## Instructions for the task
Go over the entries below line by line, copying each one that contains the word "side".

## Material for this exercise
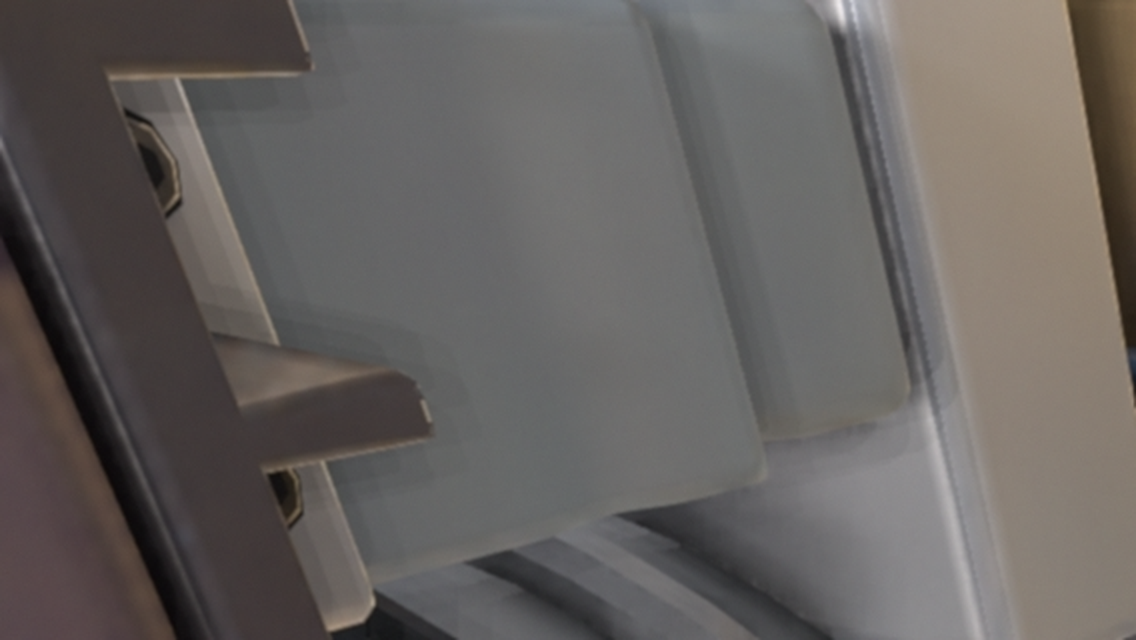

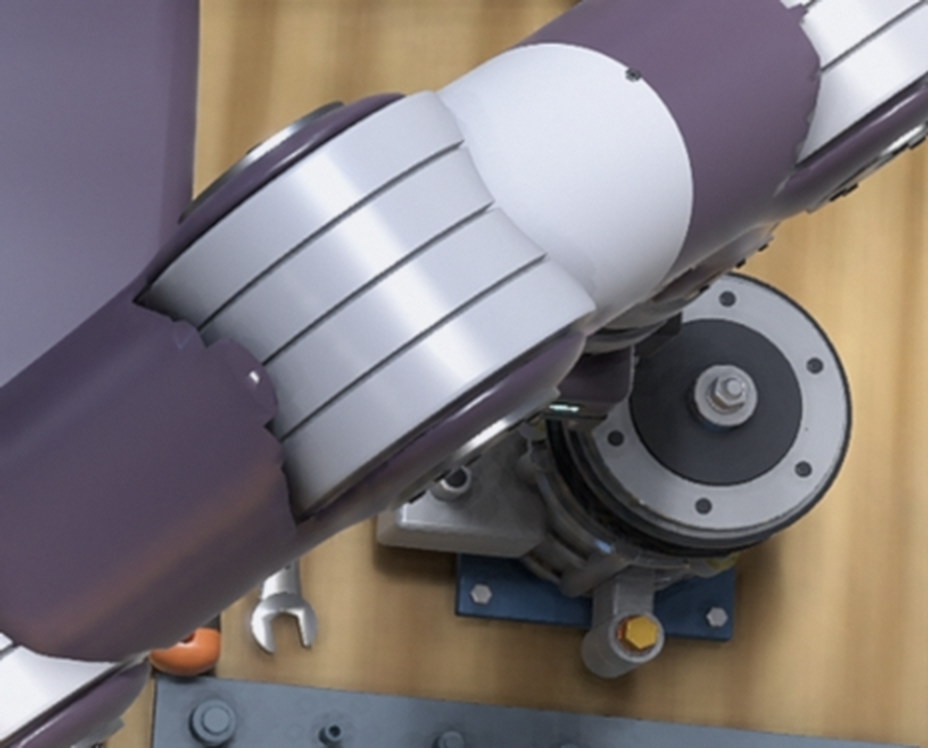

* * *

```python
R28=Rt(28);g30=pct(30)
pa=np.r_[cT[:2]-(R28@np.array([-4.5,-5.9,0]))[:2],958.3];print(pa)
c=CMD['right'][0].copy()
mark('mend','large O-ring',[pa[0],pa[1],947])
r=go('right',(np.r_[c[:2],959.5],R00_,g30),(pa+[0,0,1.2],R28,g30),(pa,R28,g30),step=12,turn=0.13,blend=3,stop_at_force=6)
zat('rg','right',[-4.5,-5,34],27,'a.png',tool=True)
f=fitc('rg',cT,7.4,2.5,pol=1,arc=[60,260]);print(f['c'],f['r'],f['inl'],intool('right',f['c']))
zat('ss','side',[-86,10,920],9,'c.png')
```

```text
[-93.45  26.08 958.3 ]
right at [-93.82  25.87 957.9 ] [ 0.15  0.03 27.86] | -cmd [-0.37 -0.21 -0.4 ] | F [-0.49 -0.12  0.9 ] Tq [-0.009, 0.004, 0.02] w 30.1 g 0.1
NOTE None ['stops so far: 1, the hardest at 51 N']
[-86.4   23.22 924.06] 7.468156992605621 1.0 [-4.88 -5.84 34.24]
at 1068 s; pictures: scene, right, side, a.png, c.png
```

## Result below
zat('ss','side',[-86,10,920],9,'c.png')
at 1068 s; pictures: scene, right, side, a.png, c.png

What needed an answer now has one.